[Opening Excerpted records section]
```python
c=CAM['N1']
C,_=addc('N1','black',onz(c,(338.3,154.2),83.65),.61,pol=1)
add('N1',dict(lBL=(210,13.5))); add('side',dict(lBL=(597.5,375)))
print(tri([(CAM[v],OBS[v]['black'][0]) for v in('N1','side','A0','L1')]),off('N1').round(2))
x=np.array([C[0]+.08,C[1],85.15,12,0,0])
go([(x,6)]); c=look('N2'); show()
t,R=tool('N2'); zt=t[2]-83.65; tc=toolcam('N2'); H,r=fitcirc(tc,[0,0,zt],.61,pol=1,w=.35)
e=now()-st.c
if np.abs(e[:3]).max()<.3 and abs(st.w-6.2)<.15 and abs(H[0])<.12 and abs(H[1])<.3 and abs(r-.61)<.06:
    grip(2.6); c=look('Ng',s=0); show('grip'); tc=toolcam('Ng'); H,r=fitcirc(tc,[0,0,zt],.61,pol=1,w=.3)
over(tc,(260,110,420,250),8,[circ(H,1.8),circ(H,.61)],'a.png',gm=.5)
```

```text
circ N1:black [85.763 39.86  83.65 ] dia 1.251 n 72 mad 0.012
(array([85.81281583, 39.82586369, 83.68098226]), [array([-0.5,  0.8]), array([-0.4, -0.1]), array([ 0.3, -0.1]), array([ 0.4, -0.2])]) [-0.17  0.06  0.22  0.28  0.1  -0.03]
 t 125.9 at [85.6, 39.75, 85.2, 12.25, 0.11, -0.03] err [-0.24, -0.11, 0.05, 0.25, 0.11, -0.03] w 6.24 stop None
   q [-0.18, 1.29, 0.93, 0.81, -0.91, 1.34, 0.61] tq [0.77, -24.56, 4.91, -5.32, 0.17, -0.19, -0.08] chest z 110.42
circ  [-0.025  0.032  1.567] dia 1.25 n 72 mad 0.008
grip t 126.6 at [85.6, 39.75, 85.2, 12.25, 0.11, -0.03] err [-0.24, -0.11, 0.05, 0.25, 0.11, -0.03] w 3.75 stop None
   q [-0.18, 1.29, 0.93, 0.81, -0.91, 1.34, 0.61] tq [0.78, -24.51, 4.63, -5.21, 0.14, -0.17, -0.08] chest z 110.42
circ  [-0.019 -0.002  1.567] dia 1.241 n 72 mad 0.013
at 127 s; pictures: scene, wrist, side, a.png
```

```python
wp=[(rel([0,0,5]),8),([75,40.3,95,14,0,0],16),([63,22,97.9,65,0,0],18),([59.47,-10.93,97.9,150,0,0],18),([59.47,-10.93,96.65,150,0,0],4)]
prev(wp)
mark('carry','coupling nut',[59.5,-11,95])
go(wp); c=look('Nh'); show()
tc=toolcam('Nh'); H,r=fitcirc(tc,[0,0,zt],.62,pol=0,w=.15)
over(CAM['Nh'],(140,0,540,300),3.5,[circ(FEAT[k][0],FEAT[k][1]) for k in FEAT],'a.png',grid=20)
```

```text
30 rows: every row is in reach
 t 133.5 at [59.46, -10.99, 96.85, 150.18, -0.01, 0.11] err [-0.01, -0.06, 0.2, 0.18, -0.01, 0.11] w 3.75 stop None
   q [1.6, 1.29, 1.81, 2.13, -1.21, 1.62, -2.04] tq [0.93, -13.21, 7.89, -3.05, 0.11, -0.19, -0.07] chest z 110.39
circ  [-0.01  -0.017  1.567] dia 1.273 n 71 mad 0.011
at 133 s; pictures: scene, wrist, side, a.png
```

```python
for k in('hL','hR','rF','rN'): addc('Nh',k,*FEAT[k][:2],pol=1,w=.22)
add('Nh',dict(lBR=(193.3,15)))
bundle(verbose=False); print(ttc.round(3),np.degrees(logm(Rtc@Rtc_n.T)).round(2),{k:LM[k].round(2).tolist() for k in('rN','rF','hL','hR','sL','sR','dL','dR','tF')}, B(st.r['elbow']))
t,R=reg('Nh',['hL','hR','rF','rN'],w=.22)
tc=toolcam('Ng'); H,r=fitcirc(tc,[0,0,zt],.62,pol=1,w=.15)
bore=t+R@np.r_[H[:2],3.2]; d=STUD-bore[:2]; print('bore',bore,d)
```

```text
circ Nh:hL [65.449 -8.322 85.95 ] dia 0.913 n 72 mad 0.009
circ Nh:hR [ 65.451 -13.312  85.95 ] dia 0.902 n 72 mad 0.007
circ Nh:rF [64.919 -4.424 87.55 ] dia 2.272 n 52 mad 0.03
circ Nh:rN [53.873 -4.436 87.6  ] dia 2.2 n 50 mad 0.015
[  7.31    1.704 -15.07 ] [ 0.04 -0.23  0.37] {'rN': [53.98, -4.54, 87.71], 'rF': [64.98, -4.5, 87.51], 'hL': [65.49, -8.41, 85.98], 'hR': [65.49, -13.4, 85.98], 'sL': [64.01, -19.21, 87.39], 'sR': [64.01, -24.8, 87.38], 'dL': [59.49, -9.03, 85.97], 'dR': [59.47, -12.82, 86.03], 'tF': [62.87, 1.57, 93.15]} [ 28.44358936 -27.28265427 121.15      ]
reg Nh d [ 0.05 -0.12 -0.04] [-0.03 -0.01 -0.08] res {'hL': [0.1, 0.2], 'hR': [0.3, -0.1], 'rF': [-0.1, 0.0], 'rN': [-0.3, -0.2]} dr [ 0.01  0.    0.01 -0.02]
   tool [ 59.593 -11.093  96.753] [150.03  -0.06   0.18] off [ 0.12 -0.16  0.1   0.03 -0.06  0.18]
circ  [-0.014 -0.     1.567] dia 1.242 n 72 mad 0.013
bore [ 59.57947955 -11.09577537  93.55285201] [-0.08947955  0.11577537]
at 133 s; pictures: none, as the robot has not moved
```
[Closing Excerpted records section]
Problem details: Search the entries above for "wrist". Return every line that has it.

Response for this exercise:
at 127 s; pictures: scene, wrist, side, a.png
at 133 s; pictures: scene, wrist, side, a.png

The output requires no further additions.